When it comes to educating children, I am a firm believer that the opportunity to learn takes place more often in the absence of a formal curriculum.
It is the everyday life experiences that present these opportunities for parents to teach children good values and to develop them to become moral, socially conscious and responsible adults.
My husband and I are open-minded and enjoy relationships with a diverse and unique group of friends. Race and ethnicity is never a criterion for friendships.
So imagine our surprise when one of two signs on our son’s door read, “Do not enter unless you are Tailor! or brown and knock!”
Unbeknownst to us, before leaving for school, he’d taped the signs on his bedroom door. No one else in the house has a do not enter signs on their door.
We were okay with the first sign, but it was the second sign we took issue with. Not wanting to jump to conclusions, we decided to get clarification from him after school.
When I asked our son about the sign referring to “brown” people, he did not speak. I made sure to ask in a non-confrontational or threatening way because I really wanted to determine exactly what he was thinking when he wrote the sign. The moment I questioned him, I think he sensed something wasn’t right about his actions.
I reassured him that it was okay to speak his mind. So he did.
“Mom, I’ve only had brown people in my room. I’ve never had anyone white in my room.”
That was a wow for me! I thought about it and told him that wasn’t true and reminded him of another friend that visits occasionally. He said, “Oh yeah! I forgot about him.” Our conversation continued as I questioned him about how he’d feel if he went to a friend’s house and the friend had a sign posted on their door that stated, “Do not enter unless you are white.” He commented that he would be angry. I asked why and said that it wouldn’t be nice or fair. I talked to him about the importance of treating people the way that he wants others to treat him.
The conversation continued into a talk about treating everyone the same, regardless of their skin color, religion, etc…
My son’s intentions were not malice in writing the sign. It was an innocent act based on his perceptions and realities that occur on a daily basis around him. With the exception of the summer and holidays, most of the school aged visitors to his room, look like him; they are brown and are usually family members.
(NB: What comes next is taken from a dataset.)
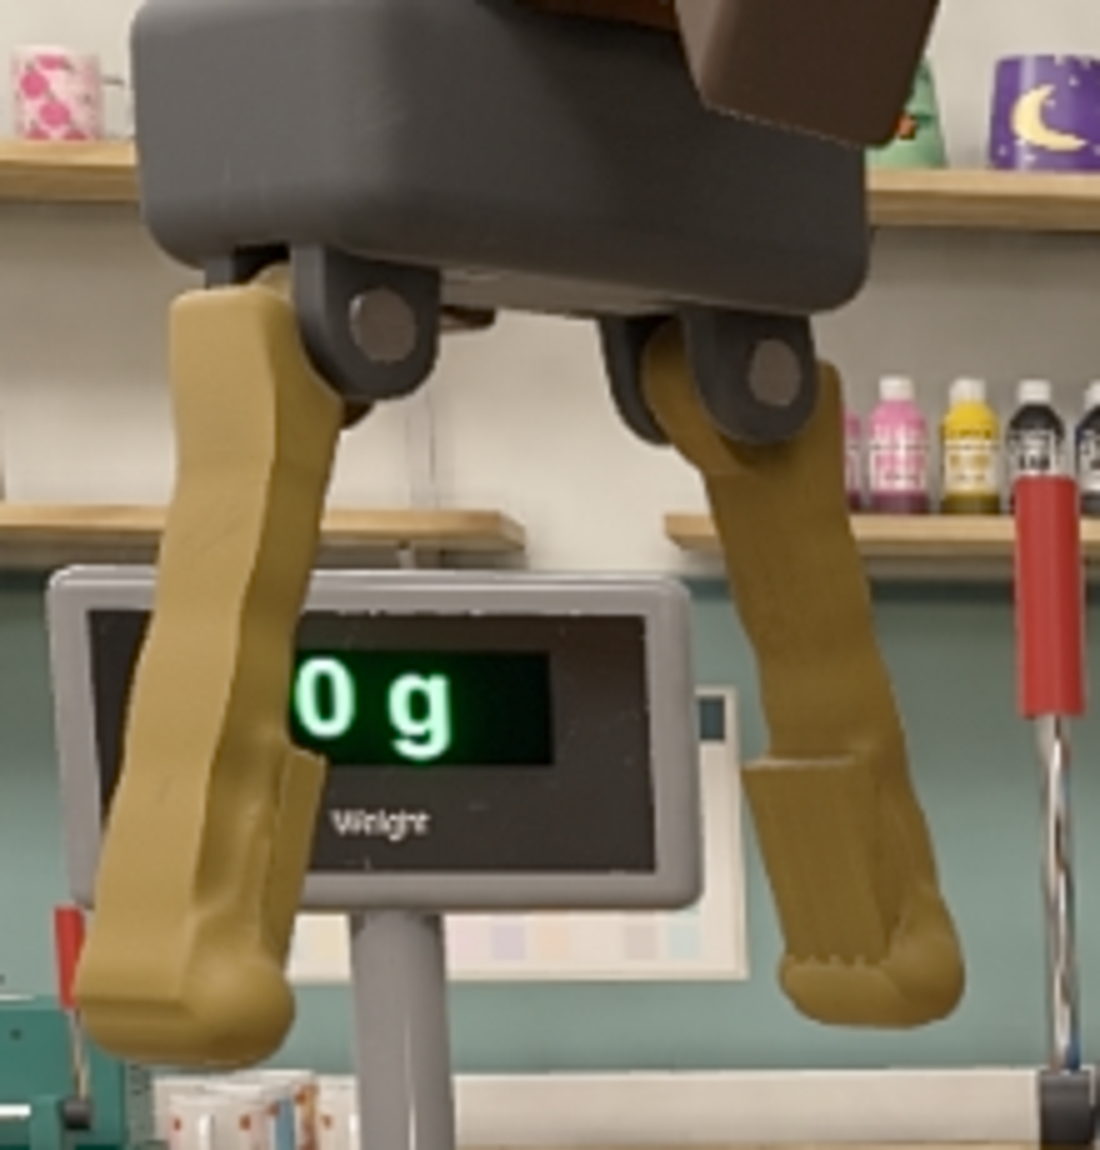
When situations like this occur, it is critical that we avoid laughing it off with the notion that kids will be kids. It’s vital that we teach our children a better way to think and to view others. Ignoring these types of incidents gradually and informally teach our children to develop racists and bigotry attitudes toward others. It may seem cute when they are young (which I don’t think it is), but when we’re confronted by adults with negative, discriminatory, and racists attitudes most are appalled and highly offended.
It’s scary with our kids, because when they’re younger, we control their environment and what they are exposed to. However, once they reach high school and sometimes before, their friends often have a greater influence over them their own parents the peer pressure can be intense. Once can deny this if they want, but it is true.
How do we counteract this tragic trend? I say by talking to our children every day and trying not to judge or react to their shocking comments, questions or opinions. That’s not always easy, but if we stay conscious of this fact, it can help.
Our son knows that both mom and dad question him every single day about school. Sometimes his response is, “fine.” But he can expect us to probe more into his day. In turn, he asks about our work day. I try to remember what I expect of him and give details about my day… even when I really want to say, “Fine.”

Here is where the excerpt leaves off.